When a Private Endpoint gets created, a request is sent to the Private Link Service on the other side, which in turn then can either accept or reject the connection. You will of course also need to think how to handle DNS entries for the IP addresses, but there are a couple of ways of handling this. We'll take a look at using a private DNS zone for this below.
What about service endpoints?
This might seem quite similar to Virtual Network Service Endpoints for the PaaS services before, but the difference comes from the actual implementation on the backend. Service endpoints are used to provide access to PaaS services from your internal network, but those services still use public IP addresses and names.

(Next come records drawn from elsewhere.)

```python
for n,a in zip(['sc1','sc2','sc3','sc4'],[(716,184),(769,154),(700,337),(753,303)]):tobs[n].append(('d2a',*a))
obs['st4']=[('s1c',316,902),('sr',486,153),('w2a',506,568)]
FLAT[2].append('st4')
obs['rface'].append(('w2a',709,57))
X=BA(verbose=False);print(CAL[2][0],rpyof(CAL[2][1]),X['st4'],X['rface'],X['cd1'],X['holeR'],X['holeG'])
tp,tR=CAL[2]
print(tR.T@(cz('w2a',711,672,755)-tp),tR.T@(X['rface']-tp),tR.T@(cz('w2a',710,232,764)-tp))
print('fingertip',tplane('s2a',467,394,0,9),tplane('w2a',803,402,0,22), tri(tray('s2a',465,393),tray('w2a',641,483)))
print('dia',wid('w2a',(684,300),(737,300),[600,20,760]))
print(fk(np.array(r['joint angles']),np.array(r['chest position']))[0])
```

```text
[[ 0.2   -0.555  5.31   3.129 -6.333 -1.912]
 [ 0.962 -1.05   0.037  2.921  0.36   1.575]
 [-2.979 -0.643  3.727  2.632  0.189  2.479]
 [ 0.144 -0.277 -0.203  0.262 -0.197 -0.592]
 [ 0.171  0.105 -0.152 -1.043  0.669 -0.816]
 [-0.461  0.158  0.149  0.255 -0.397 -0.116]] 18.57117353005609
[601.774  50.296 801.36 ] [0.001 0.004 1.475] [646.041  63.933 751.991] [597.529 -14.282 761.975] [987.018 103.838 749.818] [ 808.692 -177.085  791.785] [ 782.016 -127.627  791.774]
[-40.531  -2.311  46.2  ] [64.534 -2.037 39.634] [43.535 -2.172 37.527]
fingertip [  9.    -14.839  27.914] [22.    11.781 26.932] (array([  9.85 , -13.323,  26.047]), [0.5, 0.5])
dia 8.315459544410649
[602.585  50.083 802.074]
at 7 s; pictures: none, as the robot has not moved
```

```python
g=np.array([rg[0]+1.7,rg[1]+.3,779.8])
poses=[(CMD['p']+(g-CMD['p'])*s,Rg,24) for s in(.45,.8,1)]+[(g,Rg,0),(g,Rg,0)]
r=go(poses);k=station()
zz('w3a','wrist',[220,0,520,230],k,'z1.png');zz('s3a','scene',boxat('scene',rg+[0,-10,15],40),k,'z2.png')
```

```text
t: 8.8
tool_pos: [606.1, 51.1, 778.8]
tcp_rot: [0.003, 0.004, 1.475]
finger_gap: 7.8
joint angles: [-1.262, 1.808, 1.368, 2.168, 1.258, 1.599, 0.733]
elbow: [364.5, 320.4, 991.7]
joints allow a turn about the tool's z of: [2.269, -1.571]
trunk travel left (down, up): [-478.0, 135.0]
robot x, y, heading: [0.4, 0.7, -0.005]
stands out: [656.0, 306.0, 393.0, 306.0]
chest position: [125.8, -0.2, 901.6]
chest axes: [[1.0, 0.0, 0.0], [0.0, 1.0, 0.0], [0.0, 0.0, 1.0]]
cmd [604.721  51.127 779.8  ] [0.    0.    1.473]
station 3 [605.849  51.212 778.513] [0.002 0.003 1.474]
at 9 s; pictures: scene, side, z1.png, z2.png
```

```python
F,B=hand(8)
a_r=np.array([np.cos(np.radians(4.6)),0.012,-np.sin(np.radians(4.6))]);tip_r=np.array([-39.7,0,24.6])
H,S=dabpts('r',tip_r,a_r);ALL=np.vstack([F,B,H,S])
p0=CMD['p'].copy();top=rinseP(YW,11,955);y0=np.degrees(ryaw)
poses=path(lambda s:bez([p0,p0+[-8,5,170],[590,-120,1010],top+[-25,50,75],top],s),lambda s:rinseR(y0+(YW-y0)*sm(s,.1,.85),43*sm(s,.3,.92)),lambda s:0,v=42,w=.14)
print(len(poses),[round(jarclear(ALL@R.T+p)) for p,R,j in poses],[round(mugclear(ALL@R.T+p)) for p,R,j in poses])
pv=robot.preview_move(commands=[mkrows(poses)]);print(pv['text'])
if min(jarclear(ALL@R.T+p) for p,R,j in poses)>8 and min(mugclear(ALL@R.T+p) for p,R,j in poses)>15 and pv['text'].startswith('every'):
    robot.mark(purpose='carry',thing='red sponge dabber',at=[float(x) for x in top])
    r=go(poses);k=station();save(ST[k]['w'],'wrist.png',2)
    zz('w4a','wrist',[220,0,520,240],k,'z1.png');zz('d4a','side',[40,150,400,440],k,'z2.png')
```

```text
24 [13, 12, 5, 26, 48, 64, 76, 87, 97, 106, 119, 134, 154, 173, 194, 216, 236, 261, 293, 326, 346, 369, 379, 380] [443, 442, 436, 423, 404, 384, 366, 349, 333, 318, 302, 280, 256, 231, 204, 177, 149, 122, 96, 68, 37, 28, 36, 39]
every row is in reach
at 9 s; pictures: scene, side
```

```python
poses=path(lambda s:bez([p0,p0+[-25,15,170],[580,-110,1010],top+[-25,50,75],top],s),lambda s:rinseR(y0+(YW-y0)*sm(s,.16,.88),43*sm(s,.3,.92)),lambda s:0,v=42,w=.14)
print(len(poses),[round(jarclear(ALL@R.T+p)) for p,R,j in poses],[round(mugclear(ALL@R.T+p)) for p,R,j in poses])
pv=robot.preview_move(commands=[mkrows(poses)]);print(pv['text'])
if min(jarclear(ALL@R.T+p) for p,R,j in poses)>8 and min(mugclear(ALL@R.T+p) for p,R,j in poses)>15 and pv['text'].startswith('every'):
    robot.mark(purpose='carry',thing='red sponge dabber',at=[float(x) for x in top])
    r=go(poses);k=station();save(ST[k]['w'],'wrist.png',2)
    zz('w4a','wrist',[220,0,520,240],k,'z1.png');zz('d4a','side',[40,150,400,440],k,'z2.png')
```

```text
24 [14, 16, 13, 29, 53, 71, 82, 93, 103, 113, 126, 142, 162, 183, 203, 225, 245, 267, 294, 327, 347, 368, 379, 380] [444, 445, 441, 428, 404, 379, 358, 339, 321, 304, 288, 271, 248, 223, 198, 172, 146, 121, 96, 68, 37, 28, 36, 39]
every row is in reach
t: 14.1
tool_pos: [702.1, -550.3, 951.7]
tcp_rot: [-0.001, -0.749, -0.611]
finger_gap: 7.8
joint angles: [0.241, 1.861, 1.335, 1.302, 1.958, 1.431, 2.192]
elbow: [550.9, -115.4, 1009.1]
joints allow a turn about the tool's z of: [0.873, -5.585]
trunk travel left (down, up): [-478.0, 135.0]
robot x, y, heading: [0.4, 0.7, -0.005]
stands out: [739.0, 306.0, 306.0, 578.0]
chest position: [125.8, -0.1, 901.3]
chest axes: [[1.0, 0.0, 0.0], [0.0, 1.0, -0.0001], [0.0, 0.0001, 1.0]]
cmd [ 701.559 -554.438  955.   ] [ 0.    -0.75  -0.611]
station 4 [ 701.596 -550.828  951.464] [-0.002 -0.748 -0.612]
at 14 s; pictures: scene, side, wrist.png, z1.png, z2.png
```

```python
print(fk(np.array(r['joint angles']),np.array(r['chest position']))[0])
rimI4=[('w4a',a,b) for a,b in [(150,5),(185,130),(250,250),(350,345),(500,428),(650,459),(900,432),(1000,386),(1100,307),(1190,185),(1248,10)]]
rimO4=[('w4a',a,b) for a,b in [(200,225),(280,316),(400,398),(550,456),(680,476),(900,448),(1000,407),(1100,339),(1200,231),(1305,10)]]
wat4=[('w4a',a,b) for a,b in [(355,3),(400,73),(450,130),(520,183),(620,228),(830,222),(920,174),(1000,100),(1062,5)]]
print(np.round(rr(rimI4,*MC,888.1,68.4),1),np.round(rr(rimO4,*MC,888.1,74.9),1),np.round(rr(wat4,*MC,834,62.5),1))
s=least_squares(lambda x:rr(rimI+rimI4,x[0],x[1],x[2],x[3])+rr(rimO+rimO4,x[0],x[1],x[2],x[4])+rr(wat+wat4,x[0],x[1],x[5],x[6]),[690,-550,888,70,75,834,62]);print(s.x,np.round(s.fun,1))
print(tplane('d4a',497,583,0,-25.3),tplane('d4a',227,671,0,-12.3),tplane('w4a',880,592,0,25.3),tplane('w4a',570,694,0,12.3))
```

This means that any connections you make still need to have firewall openings for the pubic internet addresses of the Azure datacenters you are hosting your services in, and on-premises access to the resource is not supported (and needs some extra magic).
So what Private Link allows you to do is:
- Clean up your firewalls. No more public openings required.
- Allow access from On-Premises through a private connection
Let's automate!
Okay, so now that you know a little about what the service actually does, let's take a look into what it takes to get this thing working with Azure Storage using ARM templates.
The end result of this experiment is a private VNET with a storage account mapped to it with a Private Endpoint. Optionally you will get a private DNS zone and VM to verify the configuration with.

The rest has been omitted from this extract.